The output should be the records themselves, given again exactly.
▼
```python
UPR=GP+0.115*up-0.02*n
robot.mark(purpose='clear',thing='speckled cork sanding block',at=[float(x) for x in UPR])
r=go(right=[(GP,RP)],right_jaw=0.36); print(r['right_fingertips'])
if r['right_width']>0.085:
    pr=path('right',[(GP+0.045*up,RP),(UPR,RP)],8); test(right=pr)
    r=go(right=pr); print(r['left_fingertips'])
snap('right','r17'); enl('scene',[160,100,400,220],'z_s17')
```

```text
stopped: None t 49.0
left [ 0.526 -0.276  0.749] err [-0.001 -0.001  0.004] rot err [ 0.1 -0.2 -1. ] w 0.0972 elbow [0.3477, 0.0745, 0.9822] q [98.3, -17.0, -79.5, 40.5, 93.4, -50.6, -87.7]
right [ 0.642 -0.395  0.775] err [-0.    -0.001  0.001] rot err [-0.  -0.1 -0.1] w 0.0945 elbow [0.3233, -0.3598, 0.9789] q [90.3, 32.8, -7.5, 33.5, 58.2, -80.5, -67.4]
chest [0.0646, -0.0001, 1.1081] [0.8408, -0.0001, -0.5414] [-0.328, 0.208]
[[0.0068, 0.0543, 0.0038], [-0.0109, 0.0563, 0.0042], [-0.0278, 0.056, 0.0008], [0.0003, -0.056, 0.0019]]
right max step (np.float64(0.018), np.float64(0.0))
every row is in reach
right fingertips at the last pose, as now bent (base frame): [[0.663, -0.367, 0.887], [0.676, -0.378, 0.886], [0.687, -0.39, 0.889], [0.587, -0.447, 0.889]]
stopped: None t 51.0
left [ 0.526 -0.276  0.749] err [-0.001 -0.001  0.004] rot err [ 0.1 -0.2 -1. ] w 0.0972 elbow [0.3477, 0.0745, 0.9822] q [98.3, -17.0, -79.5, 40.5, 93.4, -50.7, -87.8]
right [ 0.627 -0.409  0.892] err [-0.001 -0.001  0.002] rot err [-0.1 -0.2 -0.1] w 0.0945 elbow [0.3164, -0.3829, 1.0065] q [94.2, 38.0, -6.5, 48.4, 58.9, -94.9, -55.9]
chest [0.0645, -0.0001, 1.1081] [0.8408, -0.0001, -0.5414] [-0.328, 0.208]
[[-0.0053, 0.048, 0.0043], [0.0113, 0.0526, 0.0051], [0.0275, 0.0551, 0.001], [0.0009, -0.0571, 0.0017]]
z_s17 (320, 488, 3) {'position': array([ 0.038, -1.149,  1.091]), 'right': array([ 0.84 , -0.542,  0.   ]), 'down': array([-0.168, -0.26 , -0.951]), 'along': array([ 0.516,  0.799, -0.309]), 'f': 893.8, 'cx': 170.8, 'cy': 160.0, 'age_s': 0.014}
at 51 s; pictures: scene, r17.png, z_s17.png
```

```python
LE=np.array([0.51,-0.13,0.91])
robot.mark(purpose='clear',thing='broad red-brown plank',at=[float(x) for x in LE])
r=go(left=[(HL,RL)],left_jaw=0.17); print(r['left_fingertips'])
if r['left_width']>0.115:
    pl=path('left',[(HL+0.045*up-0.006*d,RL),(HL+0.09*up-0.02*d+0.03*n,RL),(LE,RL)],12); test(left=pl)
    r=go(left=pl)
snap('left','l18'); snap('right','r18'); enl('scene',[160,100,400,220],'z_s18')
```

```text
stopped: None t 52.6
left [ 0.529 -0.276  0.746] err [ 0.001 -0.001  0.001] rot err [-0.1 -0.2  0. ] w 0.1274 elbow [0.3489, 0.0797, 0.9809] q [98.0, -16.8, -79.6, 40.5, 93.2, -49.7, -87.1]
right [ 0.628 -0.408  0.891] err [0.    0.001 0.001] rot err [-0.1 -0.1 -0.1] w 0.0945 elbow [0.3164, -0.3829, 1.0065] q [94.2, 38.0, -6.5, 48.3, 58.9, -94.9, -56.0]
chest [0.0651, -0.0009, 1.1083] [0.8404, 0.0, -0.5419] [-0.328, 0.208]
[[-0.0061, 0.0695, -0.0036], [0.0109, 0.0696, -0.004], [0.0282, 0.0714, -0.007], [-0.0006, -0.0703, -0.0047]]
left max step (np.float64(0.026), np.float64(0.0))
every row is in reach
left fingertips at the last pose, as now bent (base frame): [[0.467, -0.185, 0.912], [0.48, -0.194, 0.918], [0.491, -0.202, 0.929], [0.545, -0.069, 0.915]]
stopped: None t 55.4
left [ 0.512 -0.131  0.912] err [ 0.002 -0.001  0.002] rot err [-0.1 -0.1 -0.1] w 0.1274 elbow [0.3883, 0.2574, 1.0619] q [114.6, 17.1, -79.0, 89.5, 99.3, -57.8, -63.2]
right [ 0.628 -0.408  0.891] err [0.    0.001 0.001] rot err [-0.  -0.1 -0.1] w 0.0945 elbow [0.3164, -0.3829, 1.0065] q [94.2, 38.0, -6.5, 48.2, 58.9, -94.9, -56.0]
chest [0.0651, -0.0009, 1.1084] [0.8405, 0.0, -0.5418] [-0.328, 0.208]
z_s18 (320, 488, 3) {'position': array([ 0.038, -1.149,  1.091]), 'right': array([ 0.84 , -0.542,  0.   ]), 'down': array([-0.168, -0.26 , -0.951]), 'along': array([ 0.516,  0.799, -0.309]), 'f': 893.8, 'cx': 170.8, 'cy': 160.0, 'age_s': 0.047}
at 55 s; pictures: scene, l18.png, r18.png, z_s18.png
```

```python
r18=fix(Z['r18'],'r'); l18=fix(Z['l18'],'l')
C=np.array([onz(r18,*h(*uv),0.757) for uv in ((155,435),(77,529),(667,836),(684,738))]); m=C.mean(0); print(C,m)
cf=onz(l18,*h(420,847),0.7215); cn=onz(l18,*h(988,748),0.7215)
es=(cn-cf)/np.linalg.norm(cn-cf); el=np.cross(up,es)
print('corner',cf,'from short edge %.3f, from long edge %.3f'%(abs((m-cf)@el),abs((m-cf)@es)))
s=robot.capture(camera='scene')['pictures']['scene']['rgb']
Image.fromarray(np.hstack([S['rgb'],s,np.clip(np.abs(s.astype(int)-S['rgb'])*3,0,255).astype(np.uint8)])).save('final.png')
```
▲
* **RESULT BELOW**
```python
UPR=GP+0.115*up-0.02*n
robot.mark(purpose='clear',thing='speckled cork sanding block',at=[float(x) for x in UPR])
r=go(right=[(GP,RP)],right_jaw=0.36); print(r['right_fingertips'])
if r['right_width']>0.085:
    pr=path('right',[(GP+0.045*up,RP),(UPR,RP)],8); test(right=pr)
    r=go(right=pr); print(r['left_fingertips'])
snap('right','r17'); enl('scene',[160,100,400,220],'z_s17')
```

```text
stopped: None t 49.0
left [ 0.526 -0.276  0.749] err [-0.001 -0.001  0.004] rot err [ 0.1 -0.2 -1. ] w 0.0972 elbow [0.3477, 0.0745, 0.9822] q [98.3, -17.0, -79.5, 40.5, 93.4, -50.6, -87.7]
right [ 0.642 -0.395  0.775] err [-0.    -0.001  0.001] rot err [-0.  -0.1 -0.1] w 0.0945 elbow [0.3233, -0.3598, 0.9789] q [90.3, 32.8, -7.5, 33.5, 58.2, -80.5, -67.4]
chest [0.0646, -0.0001, 1.1081] [0.8408, -0.0001, -0.5414] [-0.328, 0.208]
[[0.0068, 0.0543, 0.0038], [-0.0109, 0.0563, 0.0042], [-0.0278, 0.056, 0.0008], [0.0003, -0.056, 0.0019]]
right max step (np.float64(0.018), np.float64(0.0))
every row is in reach
right fingertips at the last pose, as now bent (base frame): [[0.663, -0.367, 0.887], [0.676, -0.378, 0.886], [0.687, -0.39, 0.889], [0.587, -0.447, 0.889]]
stopped: None t 51.0
left [ 0.526 -0.276  0.749] err [-0.001 -0.001  0.004] rot err [ 0.1 -0.2 -1. ] w 0.0972 elbow [0.3477, 0.0745, 0.9822] q [98.3, -17.0, -79.5, 40.5, 93.4, -50.7, -87.8]
right [ 0.627 -0.409  0.892] err [-0.001 -0.001  0.002] rot err [-0.1 -0.2 -0.1] w 0.0945 elbow [0.3164, -0.3829, 1.0065] q [94.2, 38.0, -6.5, 48.4, 58.9, -94.9, -55.9]
chest [0.0645, -0.0001, 1.1081] [0.8408, -0.0001, -0.5414] [-0.328, 0.208]
[[-0.0053, 0.048, 0.0043], [0.0113, 0.0526, 0.0051], [0.0275, 0.0551, 0.001], [0.0009, -0.0571, 0.0017]]
z_s17 (320, 488, 3) {'position': array([ 0.038, -1.149,  1.091]), 'right': array([ 0.84 , -0.542,  0.   ]), 'down': array([-0.168, -0.26 , -0.951]), 'along': array([ 0.516,  0.799, -0.309]), 'f': 893.8, 'cx': 170.8, 'cy': 160.0, 'age_s': 0.014}
at 51 s; pictures: scene, r17.png, z_s17.png
```

```python
LE=np.array([0.51,-0.13,0.91])
robot.mark(purpose='clear',thing='broad red-brown plank',at=[float(x) for x in LE])
r=go(left=[(HL,RL)],left_jaw=0.17); print(r['left_fingertips'])
if r['left_width']>0.115:
    pl=path('left',[(HL+0.045*up-0.006*d,RL),(HL+0.09*up-0.02*d+0.03*n,RL),(LE,RL)],12); test(left=pl)
    r=go(left=pl)
snap('left','l18'); snap('right','r18'); enl('scene',[160,100,400,220],'z_s18')
```

```text
stopped: None t 52.6
left [ 0.529 -0.276  0.746] err [ 0.001 -0.001  0.001] rot err [-0.1 -0.2  0. ] w 0.1274 elbow [0.3489, 0.0797, 0.9809] q [98.0, -16.8, -79.6, 40.5, 93.2, -49.7, -87.1]
right [ 0.628 -0.408  0.891] err [0.    0.001 0.001] rot err [-0.1 -0.1 -0.1] w 0.0945 elbow [0.3164, -0.3829, 1.0065] q [94.2, 38.0, -6.5, 48.3, 58.9, -94.9, -56.0]
chest [0.0651, -0.0009, 1.1083] [0.8404, 0.0, -0.5419] [-0.328, 0.208]
[[-0.0061, 0.0695, -0.0036], [0.0109, 0.0696, -0.004], [0.0282, 0.0714, -0.007], [-0.0006, -0.0703, -0.0047]]
left max step (np.float64(0.026), np.float64(0.0))
every row is in reach
left fingertips at the last pose, as now bent (base frame): [[0.467, -0.185, 0.912], [0.48, -0.194, 0.918], [0.491, -0.202, 0.929], [0.545, -0.069, 0.915]]
stopped: None t 55.4
left [ 0.512 -0.131  0.912] err [ 0.002 -0.001  0.002] rot err [-0.1 -0.1 -0.1] w 0.1274 elbow [0.3883, 0.2574, 1.0619] q [114.6, 17.1, -79.0, 89.5, 99.3, -57.8, -63.2]
right [ 0.628 -0.408  0.891] err [0.    0.001 0.001] rot err [-0.  -0.1 -0.1] w 0.0945 elbow [0.3164, -0.3829, 1.0065] q [94.2, 38.0, -6.5, 48.2, 58.9, -94.9, -56.0]
chest [0.0651, -0.0009, 1.1084] [0.8405, 0.0, -0.5418] [-0.328, 0.208]
z_s18 (320, 488, 3) {'position': array([ 0.038, -1.149,  1.091]), 'right': array([ 0.84 , -0.542,  0.   ]), 'down': array([-0.168, -0.26 , -0.951]), 'along': array([ 0.516,  0.799, -0.309]), 'f': 893.8, 'cx': 170.8, 'cy': 160.0, 'age_s': 0.047}
at 55 s; pictures: scene, l18.png, r18.png, z_s18.png
```

```python
r18=fix(Z['r18'],'r'); l18=fix(Z['l18'],'l')
C=np.array([onz(r18,*h(*uv),0.757) for uv in ((155,435),(77,529),(667,836),(684,738))]); m=C.mean(0); print(C,m)
cf=onz(l18,*h(420,847),0.7215); cn=onz(l18,*h(988,748),0.7215)
es=(cn-cf)/np.linalg.norm(cn-cf); el=np.cross(up,es)
print('corner',cf,'from short edge %.3f, from long edge %.3f'%(abs((m-cf)@el),abs((m-cf)@es)))
s=robot.capture(camera='scene')['pictures']['scene']['rgb']
Image.fromarray(np.hstack([S['rgb'],s,np.clip(np.abs(s.astype(int)-S['rgb'])*3,0,255).astype(np.uint8)])).save('final.png')
```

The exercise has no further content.